Having been reading bits of Revisioning Gender, and being so affected by gender and hyperaware of gender, I’ve been continually trying to make sense of what gender is.
First of all, I have to highly recommend the book. At least for me, it contains a lot of really beautiful conceptual discussions and challenges a number of assumptions we tend to make.
However, both from the book and from the discussions it has provided for, I’ve come up against something that I’d like to share.
It’s common thought (so far as I see it) among us gender aware people to make a distinction between sex and gender. This is in part due to gender ambiguities among those who are not gender typical, but also in part due to a conceptual need to account for trans* individuals.
One of the chapters argues that the sex/gender distinction is unworkable and actually an improper way to go about doing things, because we tend to assume sex as an objective biological duality and this may in fact be more socially/culturally driven than we think. I will leave this aside for now, because while I think it has some merit and should be investigated further, it is only the golden thread by which I arrived at this idea.
My idea is this:
We cannot account for the diversity of gender, nor its origin, by a simple sex/gender distinction. “Gender” simply means too many things, and as such is a fuzzy term. I argue that we should make further distinctions to make sure that we know what we are talking about.
I believe we should define the following (or something similar):
- Sex - Biological sex, not defined as binary, but in purely biological terms. Sex is gendered, but gender is not sexed. Thus, intersex people and ambiguously sexed individuals are sexed as they are, but this carries with it no inherent value. While biological sex DOES affect behavior/development, so do a variety of other biological functions and circumstances, and as such it is not a simple category. To quote Kinsey, “It is a fundamental of taxonomy that nature rarely deals with discrete categories.”
- Gender Role - Socially defined nodes of identity, with the expectations involved with such a role. This is not necessarily dual, as it could carry three or more places easily. Most importantly, I see this as cultural definitions of gender. There is MAN and WOMAN and HIJRA* and TWO-SPIRIT* (etc). These are placeholders and discrete categories. I also argue that there is a necessary OTHER category while existing nodes are exclusionary. Thus, our American/Western culture would recognize three places, MAN, WOMAN, and OTHER. The first two are obviously valued more than the third, and the third is poorly defined, and certainly a negative definition (defined by a lack of something) rather than a positive (defined by a presence of something) one. We may be moving towards a more nuanced system (particularly in queer subcultures), but for now this is how I see it. This is also the stage where sex is gendered. Bathrooms are evidence of this. This is relational from the outside in.

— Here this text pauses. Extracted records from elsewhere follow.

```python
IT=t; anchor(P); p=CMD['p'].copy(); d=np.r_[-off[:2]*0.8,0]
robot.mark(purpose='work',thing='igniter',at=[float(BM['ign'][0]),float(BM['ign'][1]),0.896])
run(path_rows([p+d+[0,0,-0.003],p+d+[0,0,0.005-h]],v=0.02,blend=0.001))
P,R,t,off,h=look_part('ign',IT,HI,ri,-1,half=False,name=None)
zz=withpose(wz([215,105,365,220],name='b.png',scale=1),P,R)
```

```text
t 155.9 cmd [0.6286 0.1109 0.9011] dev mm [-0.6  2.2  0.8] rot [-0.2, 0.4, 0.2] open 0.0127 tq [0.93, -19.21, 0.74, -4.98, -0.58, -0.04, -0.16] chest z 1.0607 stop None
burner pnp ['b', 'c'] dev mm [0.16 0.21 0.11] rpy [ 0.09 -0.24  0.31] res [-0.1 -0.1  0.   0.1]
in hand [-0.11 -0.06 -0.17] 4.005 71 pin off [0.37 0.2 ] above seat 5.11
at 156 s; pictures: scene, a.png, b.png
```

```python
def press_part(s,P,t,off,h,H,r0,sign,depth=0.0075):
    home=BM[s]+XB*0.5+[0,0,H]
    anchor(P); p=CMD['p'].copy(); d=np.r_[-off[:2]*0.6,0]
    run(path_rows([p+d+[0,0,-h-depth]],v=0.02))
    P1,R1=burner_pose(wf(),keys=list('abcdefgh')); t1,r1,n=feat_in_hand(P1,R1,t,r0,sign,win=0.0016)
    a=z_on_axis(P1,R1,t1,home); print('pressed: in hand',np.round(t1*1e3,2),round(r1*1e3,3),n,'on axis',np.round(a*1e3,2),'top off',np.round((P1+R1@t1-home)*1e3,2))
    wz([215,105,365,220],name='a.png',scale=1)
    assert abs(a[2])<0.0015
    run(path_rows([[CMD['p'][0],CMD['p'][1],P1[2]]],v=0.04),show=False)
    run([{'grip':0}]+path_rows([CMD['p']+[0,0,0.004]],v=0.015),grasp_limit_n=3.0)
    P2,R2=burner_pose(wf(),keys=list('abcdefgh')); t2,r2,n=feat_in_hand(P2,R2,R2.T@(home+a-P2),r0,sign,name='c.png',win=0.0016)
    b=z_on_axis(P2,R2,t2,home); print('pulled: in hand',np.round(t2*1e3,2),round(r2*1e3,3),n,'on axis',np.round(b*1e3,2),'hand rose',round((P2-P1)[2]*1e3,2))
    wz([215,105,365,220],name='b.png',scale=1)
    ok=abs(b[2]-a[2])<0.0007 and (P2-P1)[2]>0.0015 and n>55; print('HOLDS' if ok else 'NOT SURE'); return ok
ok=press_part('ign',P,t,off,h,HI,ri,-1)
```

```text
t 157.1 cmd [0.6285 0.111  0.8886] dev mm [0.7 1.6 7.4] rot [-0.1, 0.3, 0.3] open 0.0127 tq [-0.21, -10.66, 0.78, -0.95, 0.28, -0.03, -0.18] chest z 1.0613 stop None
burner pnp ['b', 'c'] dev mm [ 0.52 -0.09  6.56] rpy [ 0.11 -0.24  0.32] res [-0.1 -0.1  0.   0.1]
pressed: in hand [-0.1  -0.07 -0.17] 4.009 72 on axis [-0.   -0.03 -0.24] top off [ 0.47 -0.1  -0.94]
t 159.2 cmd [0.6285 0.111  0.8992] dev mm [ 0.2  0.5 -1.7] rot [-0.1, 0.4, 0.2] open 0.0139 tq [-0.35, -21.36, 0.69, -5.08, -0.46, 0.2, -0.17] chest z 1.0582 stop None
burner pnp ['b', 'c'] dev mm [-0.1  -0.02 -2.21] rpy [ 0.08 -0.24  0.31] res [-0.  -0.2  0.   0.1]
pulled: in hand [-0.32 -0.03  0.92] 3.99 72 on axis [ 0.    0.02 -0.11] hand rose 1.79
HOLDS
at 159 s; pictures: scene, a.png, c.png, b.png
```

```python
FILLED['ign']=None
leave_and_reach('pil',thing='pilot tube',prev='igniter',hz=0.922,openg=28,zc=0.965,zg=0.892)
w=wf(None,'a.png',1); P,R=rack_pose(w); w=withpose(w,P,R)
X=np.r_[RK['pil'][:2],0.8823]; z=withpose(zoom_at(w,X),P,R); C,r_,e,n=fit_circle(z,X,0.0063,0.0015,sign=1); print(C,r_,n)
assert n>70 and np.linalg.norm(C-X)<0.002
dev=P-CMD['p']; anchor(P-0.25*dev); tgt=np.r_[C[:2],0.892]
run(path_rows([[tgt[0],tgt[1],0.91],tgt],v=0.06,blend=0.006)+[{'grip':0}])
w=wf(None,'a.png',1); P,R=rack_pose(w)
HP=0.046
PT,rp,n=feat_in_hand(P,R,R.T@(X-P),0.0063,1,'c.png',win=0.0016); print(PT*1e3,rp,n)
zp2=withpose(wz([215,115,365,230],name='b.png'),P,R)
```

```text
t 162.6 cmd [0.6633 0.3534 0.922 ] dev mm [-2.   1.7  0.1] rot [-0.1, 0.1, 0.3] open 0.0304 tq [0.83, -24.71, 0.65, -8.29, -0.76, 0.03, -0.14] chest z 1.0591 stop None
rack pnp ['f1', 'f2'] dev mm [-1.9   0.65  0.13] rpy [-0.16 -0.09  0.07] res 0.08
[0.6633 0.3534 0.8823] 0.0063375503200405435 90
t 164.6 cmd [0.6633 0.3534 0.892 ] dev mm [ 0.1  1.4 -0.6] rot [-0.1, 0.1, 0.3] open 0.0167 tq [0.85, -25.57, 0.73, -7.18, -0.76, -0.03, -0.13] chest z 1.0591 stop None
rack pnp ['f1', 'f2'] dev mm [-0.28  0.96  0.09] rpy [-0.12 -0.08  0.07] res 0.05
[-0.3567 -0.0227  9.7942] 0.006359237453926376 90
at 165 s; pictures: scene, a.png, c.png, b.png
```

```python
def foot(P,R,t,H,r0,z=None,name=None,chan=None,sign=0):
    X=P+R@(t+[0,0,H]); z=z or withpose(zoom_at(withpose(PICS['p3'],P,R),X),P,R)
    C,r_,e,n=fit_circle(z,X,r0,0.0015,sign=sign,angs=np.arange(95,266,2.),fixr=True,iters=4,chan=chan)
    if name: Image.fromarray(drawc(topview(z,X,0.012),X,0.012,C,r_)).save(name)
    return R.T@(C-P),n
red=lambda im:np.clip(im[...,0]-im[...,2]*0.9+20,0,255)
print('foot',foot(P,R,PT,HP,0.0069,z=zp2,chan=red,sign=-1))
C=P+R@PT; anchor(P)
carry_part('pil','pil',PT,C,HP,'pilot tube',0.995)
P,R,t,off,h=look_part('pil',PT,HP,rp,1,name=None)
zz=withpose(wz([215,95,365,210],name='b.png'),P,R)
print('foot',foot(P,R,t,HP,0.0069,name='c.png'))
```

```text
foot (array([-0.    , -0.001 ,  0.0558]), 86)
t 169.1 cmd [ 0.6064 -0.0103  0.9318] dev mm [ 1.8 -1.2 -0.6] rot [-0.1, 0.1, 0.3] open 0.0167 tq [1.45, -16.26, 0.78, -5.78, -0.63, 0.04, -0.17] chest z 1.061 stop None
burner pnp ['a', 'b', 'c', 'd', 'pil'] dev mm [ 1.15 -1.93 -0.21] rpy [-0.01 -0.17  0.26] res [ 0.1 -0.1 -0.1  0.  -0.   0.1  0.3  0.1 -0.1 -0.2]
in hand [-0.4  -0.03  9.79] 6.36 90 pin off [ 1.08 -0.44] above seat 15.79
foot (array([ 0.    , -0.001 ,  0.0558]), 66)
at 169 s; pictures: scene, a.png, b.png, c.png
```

- Gender Identity, First Form - One’s personal identity. If I see myself as a man, or a woman, or a trans girl, or genderqueer, those are all personal categorizations. This is a more complex relational position, because it seems to function in a more circular fashion. Fundamentally, it is one’s identification from the inside, filtered through Gender Roles (defined through but not necessarily within culturally defined Gender Roles — you could come up with something else, but then it takes the position of something else), and back to one’s identity. There must be some function of non-socially-created gender, to account for the occasional split between externally assigned gender and internally/fundamentally assigned gender. I don’t think that gender identity functions in discrete categories, but rather works through the matrix of cultural Gender Roles. Thus, Gender Role and Gender Identity are in a feedback loop. This part alone is probably one of the most complex in my entire model, and much more needs to be said on it.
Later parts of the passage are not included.